Department of Thoracic Surgery, PA Hertsen Moscow Research Institute of Oncology, Moscow, Russian Federation.
Eur J Cardiothorac Surg. 2012 Mar;41(3):649-52. doi: 10.1093/ejcts/ezr086. Epub 2011 Dec 1.
Conventional thoracoscopy, routinely performed in patients with pleural diseases, is not always conclusive in staging of pleural spread. Fluorescence diagnosis (FD) with 5-aminolaevulinic acid (5-ALA) has been used in the diagnostic purpose for various malignancies. The impact of fluorescence thoracoscopy on diagnosis and staging of pleural malignancies was examined.

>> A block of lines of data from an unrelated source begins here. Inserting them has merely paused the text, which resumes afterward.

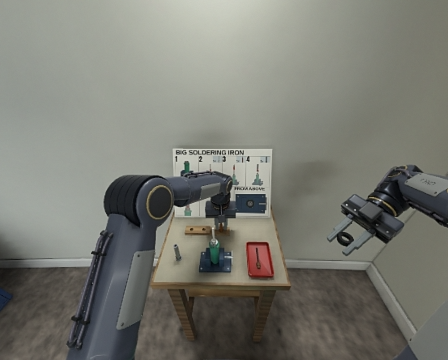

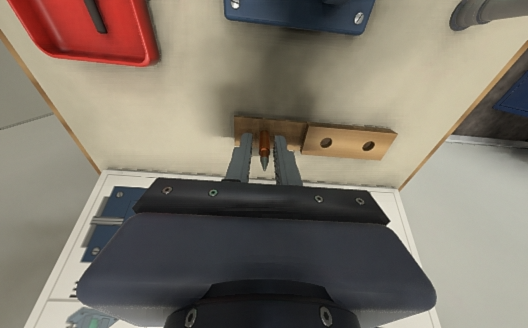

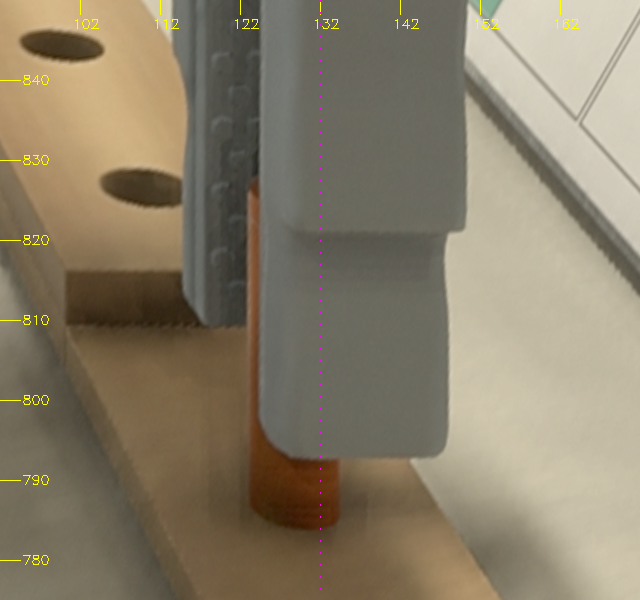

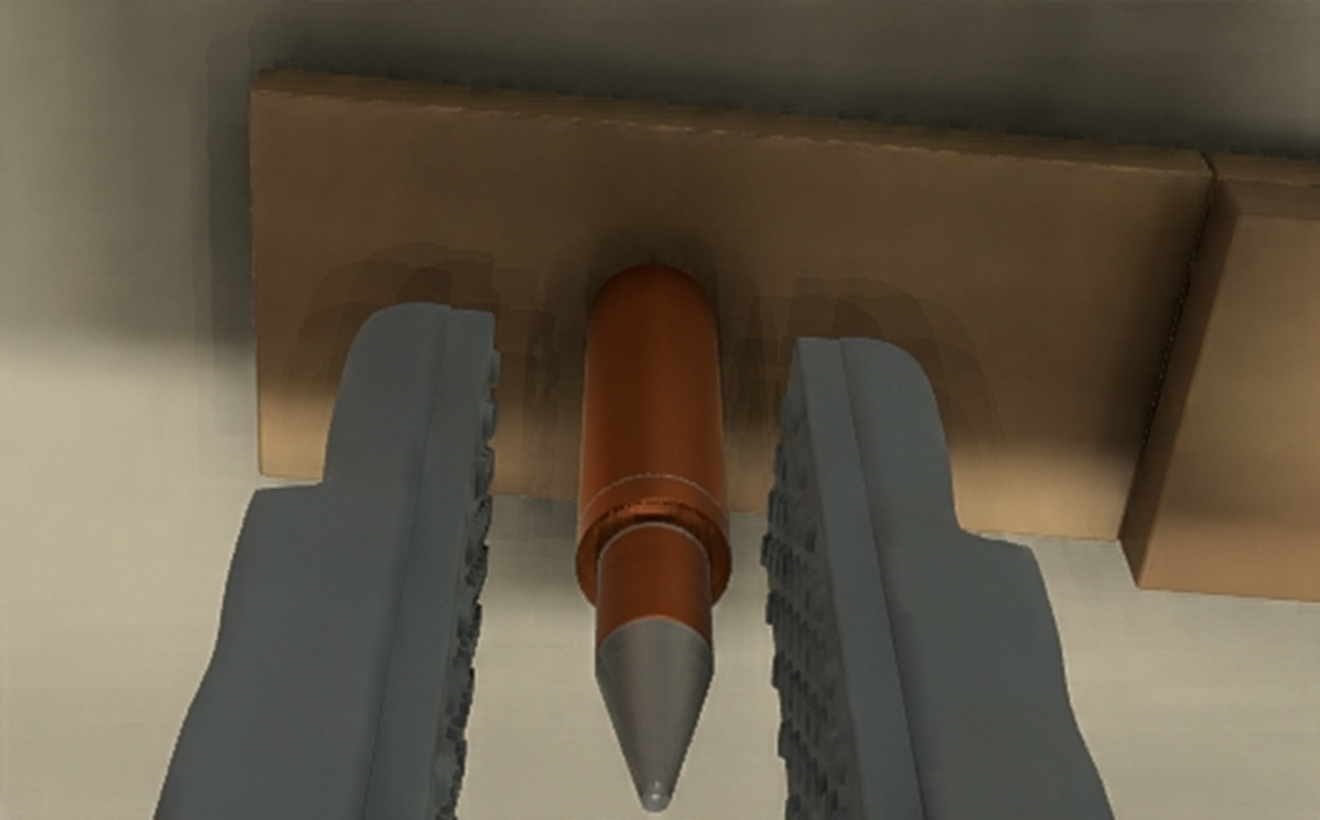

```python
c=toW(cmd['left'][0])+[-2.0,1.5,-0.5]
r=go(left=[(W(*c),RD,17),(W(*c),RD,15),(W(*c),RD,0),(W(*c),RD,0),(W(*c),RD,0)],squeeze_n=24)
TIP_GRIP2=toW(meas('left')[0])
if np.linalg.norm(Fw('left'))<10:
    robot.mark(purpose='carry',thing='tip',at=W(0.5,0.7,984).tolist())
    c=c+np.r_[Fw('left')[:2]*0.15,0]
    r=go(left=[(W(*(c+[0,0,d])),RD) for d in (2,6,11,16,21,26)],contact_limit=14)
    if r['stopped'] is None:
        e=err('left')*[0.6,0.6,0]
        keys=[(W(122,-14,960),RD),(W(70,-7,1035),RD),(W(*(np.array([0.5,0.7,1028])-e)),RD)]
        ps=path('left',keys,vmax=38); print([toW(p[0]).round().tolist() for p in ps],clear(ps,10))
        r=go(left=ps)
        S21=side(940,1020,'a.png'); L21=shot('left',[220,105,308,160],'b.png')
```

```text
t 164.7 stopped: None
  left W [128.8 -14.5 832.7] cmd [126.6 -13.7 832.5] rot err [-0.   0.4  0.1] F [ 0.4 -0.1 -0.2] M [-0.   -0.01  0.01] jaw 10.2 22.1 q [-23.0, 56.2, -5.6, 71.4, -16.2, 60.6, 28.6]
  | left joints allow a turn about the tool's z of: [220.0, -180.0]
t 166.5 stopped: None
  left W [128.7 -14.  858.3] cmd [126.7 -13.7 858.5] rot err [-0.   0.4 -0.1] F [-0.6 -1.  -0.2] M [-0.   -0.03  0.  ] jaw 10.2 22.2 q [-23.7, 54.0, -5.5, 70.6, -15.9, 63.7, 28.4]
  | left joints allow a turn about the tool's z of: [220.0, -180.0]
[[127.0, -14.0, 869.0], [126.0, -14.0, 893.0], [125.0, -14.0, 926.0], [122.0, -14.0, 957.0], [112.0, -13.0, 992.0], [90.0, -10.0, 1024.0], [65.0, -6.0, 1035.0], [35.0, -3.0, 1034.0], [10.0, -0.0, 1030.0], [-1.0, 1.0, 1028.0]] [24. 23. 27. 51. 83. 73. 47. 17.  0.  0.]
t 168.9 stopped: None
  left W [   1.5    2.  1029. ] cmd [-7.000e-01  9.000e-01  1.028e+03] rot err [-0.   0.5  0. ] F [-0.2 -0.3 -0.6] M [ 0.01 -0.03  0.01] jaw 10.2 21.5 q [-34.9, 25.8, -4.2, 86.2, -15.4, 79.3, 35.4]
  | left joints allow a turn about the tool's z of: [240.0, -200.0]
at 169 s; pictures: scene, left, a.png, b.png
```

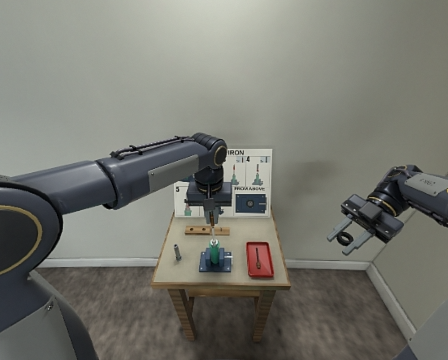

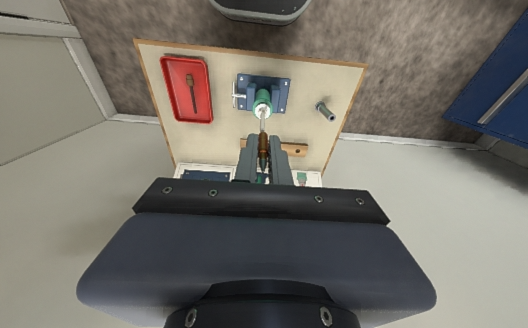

A total of 23 patients with non-conclusive pleural effusions were enrolled in the prospective single-institution trial. Eligible patients were administered 25 mg/kg of 5-ALA ('Alasense', Niopik, Russian Federation) per os 3 h before video-assisted thoracoscopy. After conventional inspection with white light, thorough fluorescence investigation of the visceral and parietal pleura was performed (D-LIGHT Auto Fluorescent System, Karl Storz, Germany). Biopsy specimens of both normal and abnormal sites, as determined from white-light and FD inspection, were obtained for histological examination.
There was no morbidity or mortality due to the procedure. A definitive diagnosis was obtained in all cases: malignant mesothelioma in 13 cases, other malignancies (pleural metastases) in 8 cases and non-specific inflammation in 3 patients. A total of 118 biopsy specimens were available for histological examination. In 20 patients, all pleural deposits (n = 60) detected by white-light thoracoscopy had bright red fluorescence during FD and were proved to be malignant. Upstaging occurred in 12 patients (57.2%) (unsuspected 21 tumour deposits) due to FD examination. Micrometastases of macroscopically normal pleura were detected, only by FD, in one patient. Comparing the results of histological examination of specimens detected by conventional thoracoscopy with that by fluorescence thoracoscopy, we obtained 82 true positive, 10 false-negative, 23 true negative, 3 false-positive results with a specificity of 88.4%, sensitivity of 89.1% and diagnostic accuracy of 88.9%.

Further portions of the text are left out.